Il déjà-vu politico che annoia a morte i cittadini spagnoli era stato ampiamente vaticinato dalla stampa nelle scorse settimane. Rajoy non ce l’avrebbe fatta neanche questa volta. Eppure, il premier in funzione Mariano Rajoy sperava in un miracolo dell’ultimo minuto per la seconda votazione d’investitura, tenutasi lo scorso 2 settembre 2016.
Nessuna moltiplicazione dei patti e dei pesci. Mariano Rajoy Brey, leader del Partito Popolare, non ha superato nemmeno la seconda votazione, tramite la quale si cercava di raggiungere una maggioranza semplice, a seguito della mancata maggioranza assoluta di 176 seggi. Rajoy ha fallito per una differenza di dieci voti (170 a favore e 180 contro), impantanato in uno scenario politico nel quale dissapori e discordanze tra gli attori prevalgono sulla mitezza e l’urgente necessità di stipulare accordi concreti che permettano la tanto attesa governabilità del Paese.

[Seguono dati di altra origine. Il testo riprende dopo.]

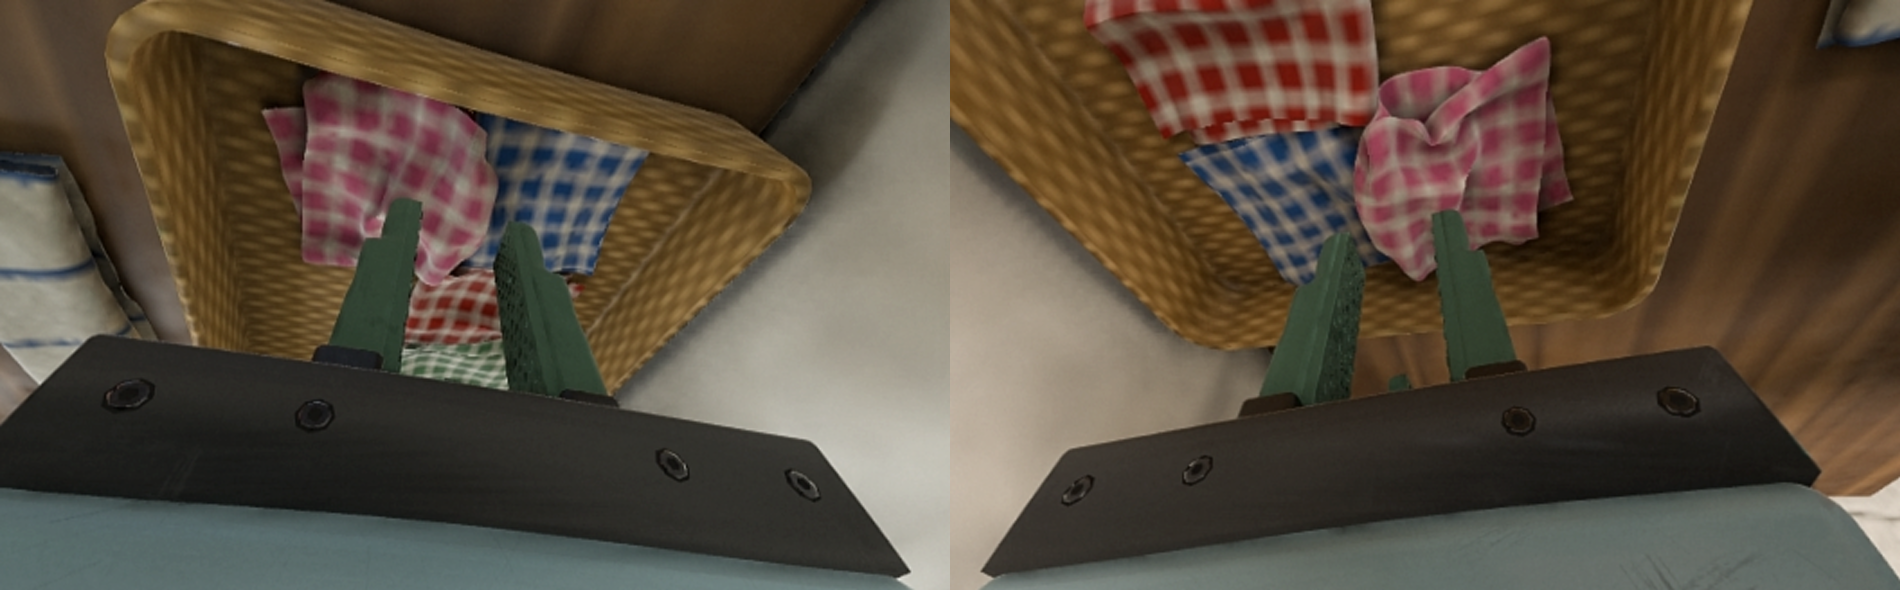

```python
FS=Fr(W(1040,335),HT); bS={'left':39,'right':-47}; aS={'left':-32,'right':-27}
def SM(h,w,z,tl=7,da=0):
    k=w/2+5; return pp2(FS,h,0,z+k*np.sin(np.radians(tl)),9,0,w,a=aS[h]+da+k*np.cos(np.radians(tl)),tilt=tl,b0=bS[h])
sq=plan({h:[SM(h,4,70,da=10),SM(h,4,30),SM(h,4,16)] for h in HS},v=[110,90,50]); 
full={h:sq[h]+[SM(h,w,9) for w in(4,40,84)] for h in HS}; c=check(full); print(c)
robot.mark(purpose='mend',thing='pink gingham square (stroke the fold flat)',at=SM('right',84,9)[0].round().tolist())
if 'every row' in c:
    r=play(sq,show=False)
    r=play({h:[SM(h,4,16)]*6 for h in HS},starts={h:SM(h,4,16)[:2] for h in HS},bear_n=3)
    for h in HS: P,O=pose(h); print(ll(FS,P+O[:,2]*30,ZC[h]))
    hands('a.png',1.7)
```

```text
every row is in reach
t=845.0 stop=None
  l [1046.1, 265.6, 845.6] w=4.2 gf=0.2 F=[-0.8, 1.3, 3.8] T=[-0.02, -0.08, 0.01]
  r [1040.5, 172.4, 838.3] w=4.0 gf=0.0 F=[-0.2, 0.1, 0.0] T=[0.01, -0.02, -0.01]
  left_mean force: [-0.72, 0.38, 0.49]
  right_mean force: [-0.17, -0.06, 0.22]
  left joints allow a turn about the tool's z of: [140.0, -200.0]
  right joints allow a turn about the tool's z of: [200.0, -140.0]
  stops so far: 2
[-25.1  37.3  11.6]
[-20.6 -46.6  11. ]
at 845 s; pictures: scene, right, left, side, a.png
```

Il fallimento del premier, che questa volta si era dimostrato sensibilmente più remissivo e incline al dialogo – firmando un accordo di governo con Ciudadanos, il partito centrista di Albert Rivera – non compromette soltanto gli equilibri economici del Paese, bloccando la stesura del nuovo bilancio generale dello Stato. L’investitura fallita assume un peso rilevante nella carriera politica di Mariano Rajoy, che non ne uscirà di certo indenne.
Alla resa dei conti, Sanchez e Rajoy sembrerebbero trovarsi entrambe nella medesima situazione dei mesi scorsi. La rispettiva perdita di credibilità e appeal politico giustifica il pensiero di tutti gli analisti che considerano prudente, sia per il Partito popolare che per i socialisti del Psoe, sostituire i propri leader, per non colare a picco. Risulterebbe addirittura ridicolo che essi si ripresentassero alle prossime (probabili) elezioni generali.

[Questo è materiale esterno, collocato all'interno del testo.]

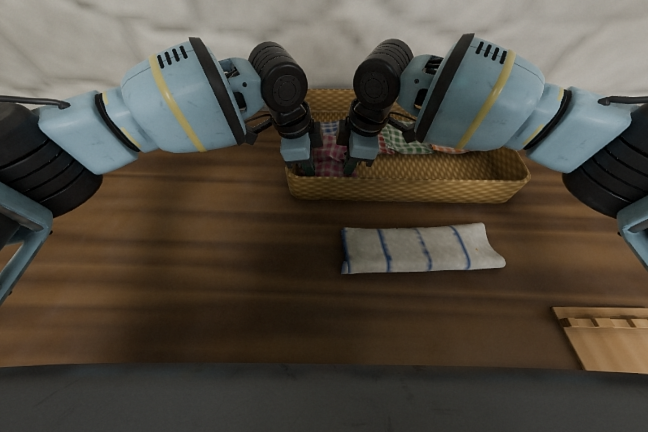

Per Pablo Iglesias, leader del partito Podemos, il problema della Spagna sarebbero i socialisti, che rifiutano un’alleanza con i viola e l’astensione, negando il potere a Mariano Rajoy, decisi più che mai a declinare la leadership dell’opposizione di un governo guidato dai Popolari. Come direbbero gli spagnoli: ni comen, ni dejan comer.
Eppure, se è vero che Sanchez ha impedito la formazione di un governo, prediligendo un decisissimo “no” a una prudente e più responsabile astensione, è anche vero che il premier in funzione nel suo lunghissimo e soporifero discorso (tramite il quale “avrebbe dovuto” recuperare consensi in Parlamento) non ha dato segnali di autocritica, che era più che mai necessaria, considerando gli scandali di corruzione che coinvolgono il Partito Popolare. Presentarsi come l’unica opzione “stabile, moderata ed efficace” non è forse il modo migliore per porre fine all’impasse politica che affligge la Spagna.
E come giustamente scrive il politologo Jorge Galindo nel quotidiano spagnolo El País, quando la realtà politica si ripete, sembra inevitabile lo facciano anche le eventuali valutazioni. Bene: se i partiti non saranno in grado trovare una soluzione entro il 31 di ottobre 2016, nel rispetto della volontà espressa dai cittadini alle passate elezioni, la Spagna tornerà al voto a dicembre, per un terzo giro elettorale.
Quello che non sappiamo, però, è quanti avranno voglia di esprimere per la terza volta in un anno un parere che i leader hanno dimostrato di non voler ascoltare, accecati dagli interessi delle rispettive sigle.